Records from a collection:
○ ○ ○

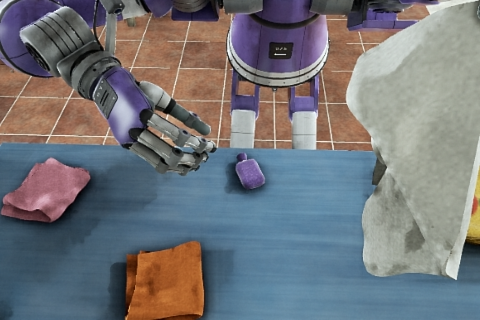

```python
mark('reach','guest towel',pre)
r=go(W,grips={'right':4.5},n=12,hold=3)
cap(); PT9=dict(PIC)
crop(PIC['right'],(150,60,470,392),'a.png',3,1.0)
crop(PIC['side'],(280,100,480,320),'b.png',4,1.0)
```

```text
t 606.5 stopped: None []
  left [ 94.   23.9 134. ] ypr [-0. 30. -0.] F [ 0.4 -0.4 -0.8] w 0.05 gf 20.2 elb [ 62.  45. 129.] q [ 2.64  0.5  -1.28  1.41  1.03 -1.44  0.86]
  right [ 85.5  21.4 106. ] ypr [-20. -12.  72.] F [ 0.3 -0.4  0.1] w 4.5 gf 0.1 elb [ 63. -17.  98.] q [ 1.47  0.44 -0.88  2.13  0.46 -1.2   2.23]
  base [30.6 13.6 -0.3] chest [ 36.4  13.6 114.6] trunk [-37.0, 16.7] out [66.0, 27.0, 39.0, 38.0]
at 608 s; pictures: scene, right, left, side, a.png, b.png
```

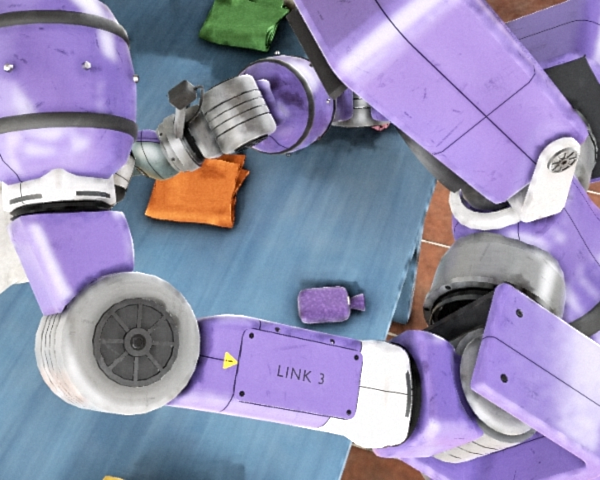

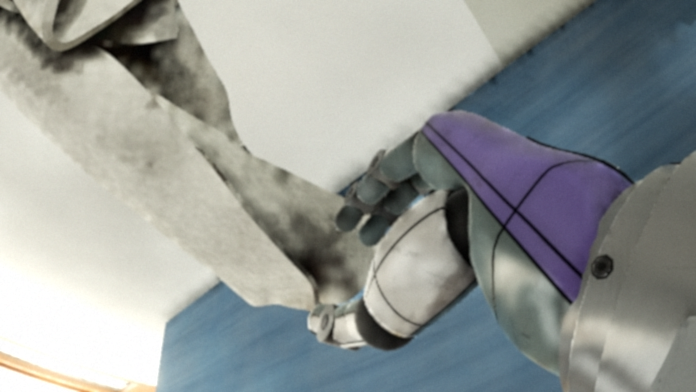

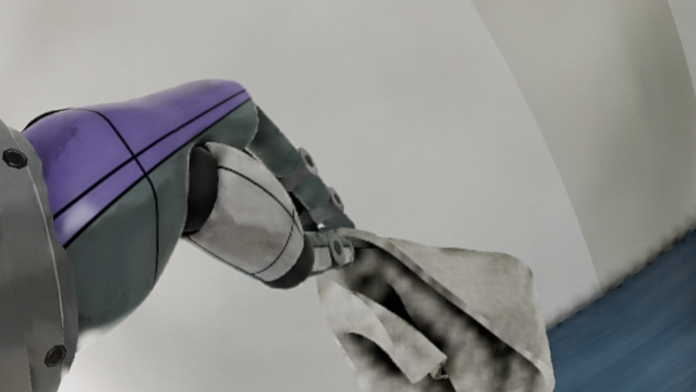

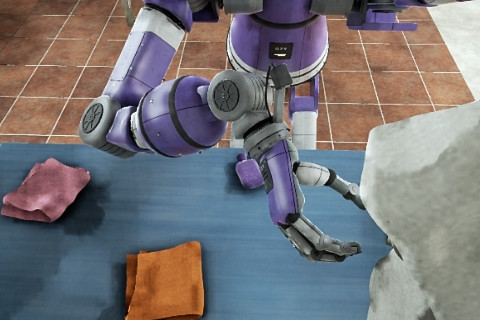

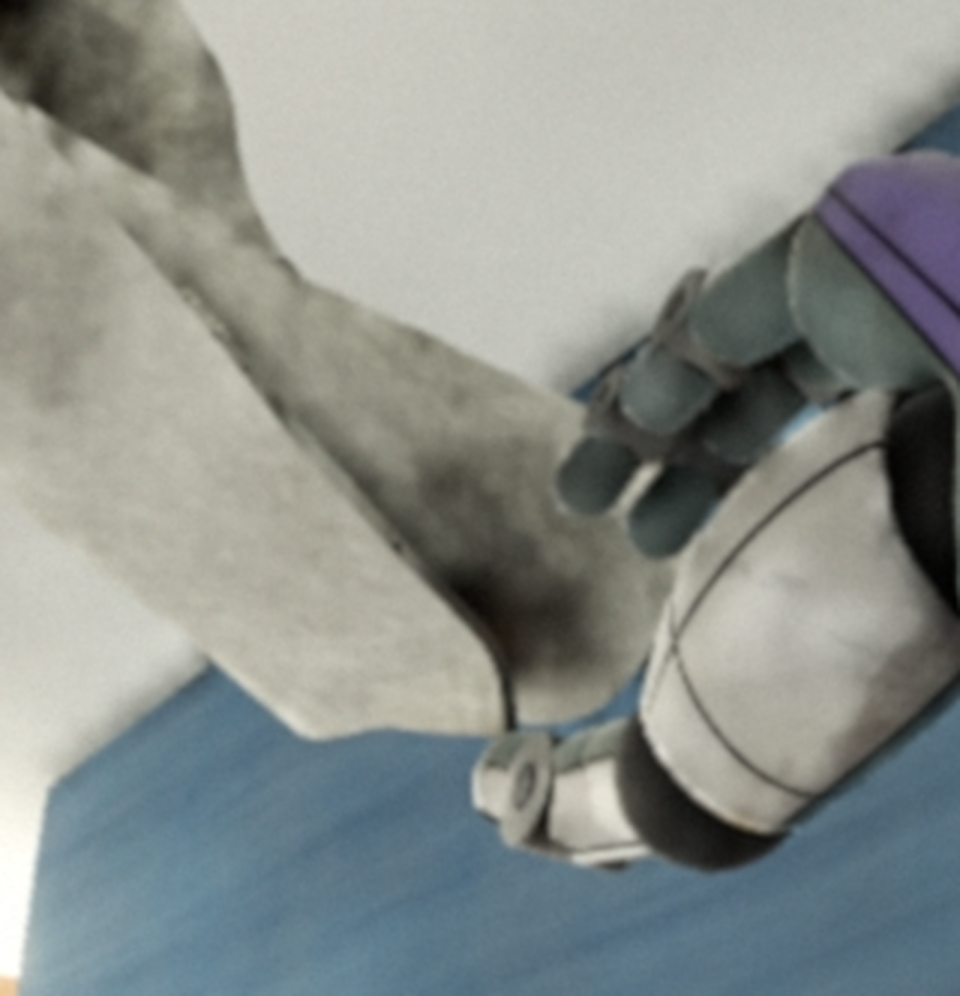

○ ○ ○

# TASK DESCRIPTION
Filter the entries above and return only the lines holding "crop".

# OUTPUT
crop(PIC['right'],(150,60,470,392),'a.png',3,1.0)
crop(PIC['side'],(280,100,480,320),'b.png',4,1.0)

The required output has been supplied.